Esse custo absurdo justifica a inquietação do setor privado, e não só do mercado financeiro, com a disciplina das contas públicas. Os resultados dessas contas não sugerem melhora à vista mesmo em quase sete meses do segundo mandato da presidente Dilma Rousseff e de sua equipe econômica chefiada por Joaquim Levy, ministro da Fazenda. No resultado do setor público não transparece o ajuste fiscal proposto pela equipe, que antes da posse, em janeiro, preocupava-se em anunciar metas de superávit primário de 1,2% do PIB para 2015 e 2% do PIB para 2016 e 2017. Essas metas eram críveis naquele momento.

Ninguém diz, mas é um alívio que o senador Romero Jucá (PMDB-RR) tenha apresentado uma emenda para reduzir a meta fiscal deste ano para 0,4% do PIB. Essa mudança reduz, de R$ 66 bilhões para R$ 22 bilhões, a economia exigida do governo para pagamento de juros, mas falta dinheiro, que se não for providenciado, poderá levar agências de classificação de risco de crédito a tomar do Brasil o selo de "bom pagador". Risco que não dá para correr, porque o crescimento da economia depende de investimentos pesados e de prazos longos, que interessam muito aos estrangeiros. Mas esses investidores emprestam para quem paga.

Meio ano passou e, nesta semana, o Congresso Nacional faz um esforço concentrado para votar projetos e medidas provisórias pendentes. A reforma política é prioridade para os parlamentares. O pacto federativo é prioridade de governadores. A equipe econômica tinha como prioridade a votação do projeto de lei que propõe reduzir a desoneração da folha de pagamento de 56 setores da economia. O país não pode prescindir de bilhões de reais em arrecadação de impostos. A votação do projeto ficou para agosto, depois das férias dos deputados e senadores.

Para ter sossego entre 18 e 31 de julho - período de recesso estabelecido na Constituição - o Congresso precisa aprovar a Lei de Diretrizes Orçamentárias (LDO) do ano que vem. O presidente do Congresso, senador Renan Calheiros (PMDB-AL), acolheu a sugestão de uma agenda feita pelo senador Walter Pinheiro (PT-BA). Hoje, segunda-feira, terça e quarta serão dias dedicados à votação de projetos. E a quinta-feira, dia 16, já tem sessão reservada para deliberar sobre os vetos que Dilma cravou em algumas propostas aprovadas e que foram encaminhadas pelo parlamento.

Entre os projetos que serão votados, possivelmente amanhã, tem um que interessa particularmente ao mercado por defender a repatriação de capital que brasileiros têm no exterior para que o país possa enfrentar este momento crítico - crítico também por falta de dinheiro. É bom lembrar. O projeto do senador Randolfe Rodrigues (PSOL-AP) prevê a taxação do capital em 17,5% de Imposto de Renda e mais 17,5% de multa.

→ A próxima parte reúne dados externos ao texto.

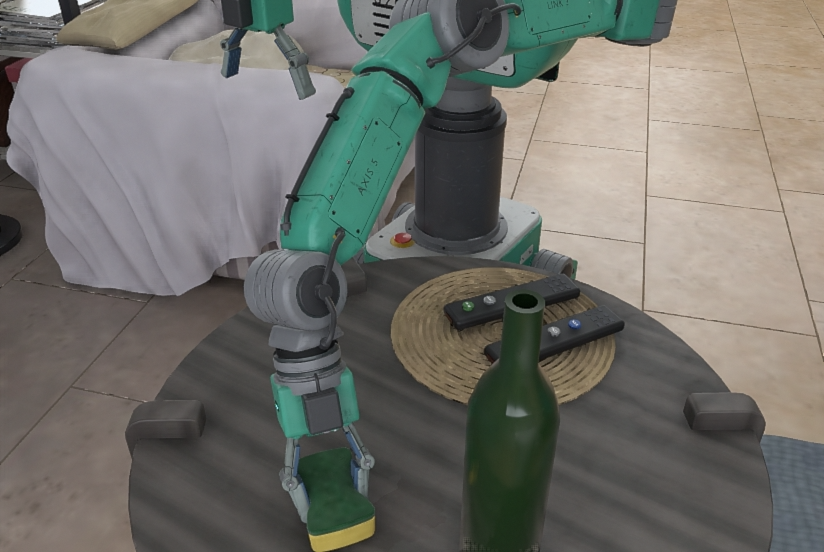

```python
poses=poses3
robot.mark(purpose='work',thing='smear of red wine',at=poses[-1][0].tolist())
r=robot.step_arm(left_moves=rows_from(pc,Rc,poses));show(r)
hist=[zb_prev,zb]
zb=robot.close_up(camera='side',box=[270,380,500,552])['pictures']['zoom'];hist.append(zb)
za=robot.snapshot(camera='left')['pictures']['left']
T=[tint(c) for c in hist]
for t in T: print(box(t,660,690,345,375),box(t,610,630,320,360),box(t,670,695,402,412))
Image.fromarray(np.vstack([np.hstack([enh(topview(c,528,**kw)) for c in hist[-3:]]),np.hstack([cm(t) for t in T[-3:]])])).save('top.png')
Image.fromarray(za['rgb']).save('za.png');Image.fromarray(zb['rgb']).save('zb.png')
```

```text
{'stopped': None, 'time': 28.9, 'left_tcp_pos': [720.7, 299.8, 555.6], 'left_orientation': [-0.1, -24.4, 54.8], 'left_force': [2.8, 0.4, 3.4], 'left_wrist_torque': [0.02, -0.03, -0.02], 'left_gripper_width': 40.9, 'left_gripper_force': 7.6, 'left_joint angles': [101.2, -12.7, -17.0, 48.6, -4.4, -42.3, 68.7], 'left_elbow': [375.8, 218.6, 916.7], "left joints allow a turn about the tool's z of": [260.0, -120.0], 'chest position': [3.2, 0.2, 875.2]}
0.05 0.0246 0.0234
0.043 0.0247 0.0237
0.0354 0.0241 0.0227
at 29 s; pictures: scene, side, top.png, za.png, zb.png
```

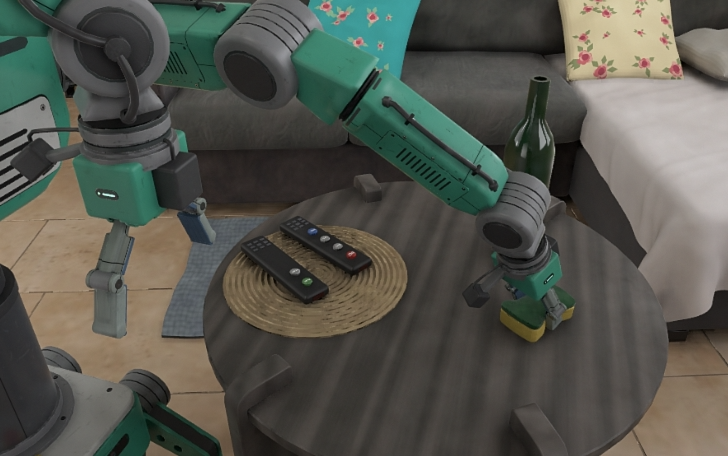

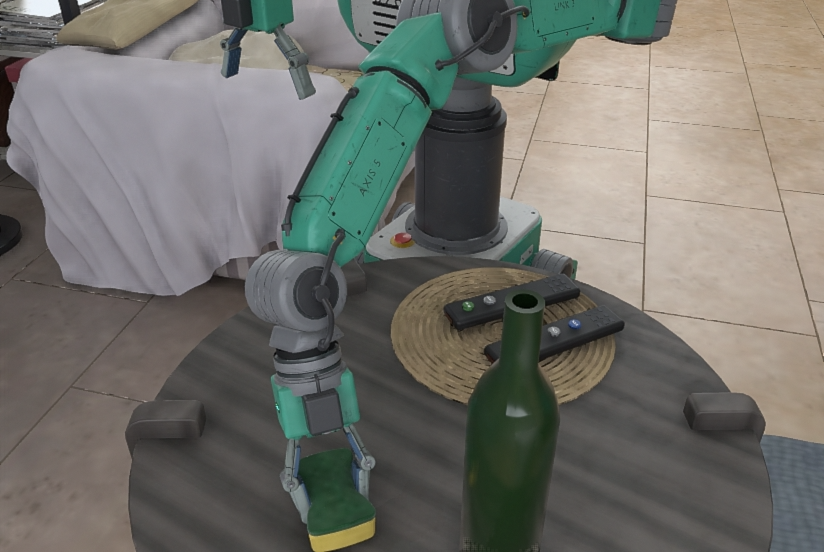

Isso feito, o dono do dinheiro fica quites com o Fisco e os 35% arrecadados (do total repatriado) será o primeiro aporte para o fundo de compensação aos Estados que tiverem perdas com a centralização de alíquotas do ICMS - outra proposta a ser apreciada pelo Congresso.

Três gestores baseados em Nova York conversaram sobre a 'repatriação' com a coluna, na sexta-feira. Dois entendem que a medida faria muito sentido, se as condições da economia brasileira fossem similares a 2009/2010. "Sem perspectiva de melhora econômica, e com a moeda se desvalorizando, o interesse pela repatriação não deve ser alto", disse um dos executivos. O terceiro diz que a medida seria bem-vinda. "O Brasil já autorizou repatriação no passado. Pagar 35% ao governo pode ser um alívio para o investidor. Para o governo, uma demonstração de maturidade. Desde que, a repatriação não se torne instrumento de perseguição a esses brasileiros."

Estima-se que brasileiros tenham R$ 200 bilhões no exterior, o que daria R$ 70 bilhões ao 'Fundo do ICMS'. Um bom dinheiro.

Angela Bittencourt é repórter especial.